$Z_{cs}(3985)$ in next-to-leading-order chiral effective field theory -- the first truncation uncertainty analysis

TL;DR

This paper analyzes the $Z_{cs}(3985)$ state using next-to-leading-order chiral effective field theory, highlighting the dominant role of contact interactions and estimating truncation uncertainties with Bayesian methods.

Contribution

It provides the first truncation uncertainty analysis in chiral EFT for the $Z_{cs}(3985)$, emphasizing the importance of contact terms and the robustness of $Z_{cs}(3985)$ as a resonance.

Findings

Leading and next-to-leading contact terms are crucial for $Z_{cs}(3985)$ formation.

One-eta-exchange and two-kaon-exchange are less significant.
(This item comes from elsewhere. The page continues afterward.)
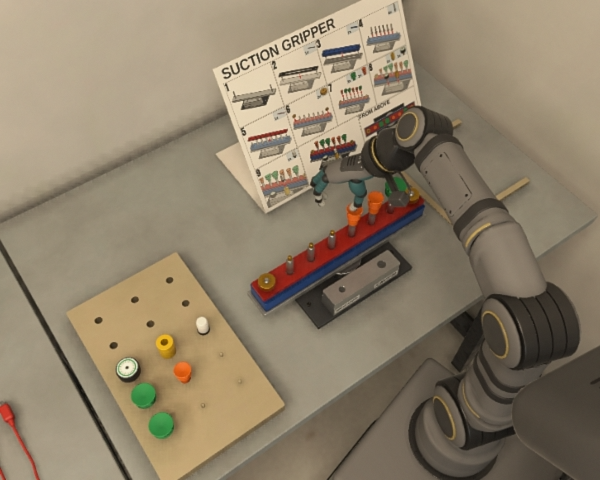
Truncation uncertainties are comparable to statistical errors.

Abstract

We revisit the $D_s^-D^{*0}$/$D_s^{*-}D^0$ interaction and the $Z_{cs}(3985)$ state in chiral effective field theory(EFT) up to the next-to-leading order. We examine the relative importance of the leading-order contact, one-eta exchange, next-to-leading-order contact, and two-kaon-exchange contributions. We show that the leading-order and next-to-leading-order contact contributions play the most important role such that the $Z_{cs}(3985)$ state qualifies as a $D_s^-D^{*0}$/$D_s^{*-}D^0$ resonance. On the other hand, the weak one-eta-exchange and weakly energy-dependent two-kaon-exchange contributions are less important in dynamically generating the $Z_{cs}(3985)$ state, indicating that chiral EFT is less predictive in the present situation. Furthermore, we apply the Bayesian method to estimate chiral truncation uncertainties and find that they are of similar magnitude as their statistical counterparts. Our study shows that if $Z_c(3900)$ exists, then SU(3)-flavor symmetry also predicts $Z_{cs}(3985)$ with a certain robustness, i.e., both can be accommodated in the chiral EFT with dominant contact contributions.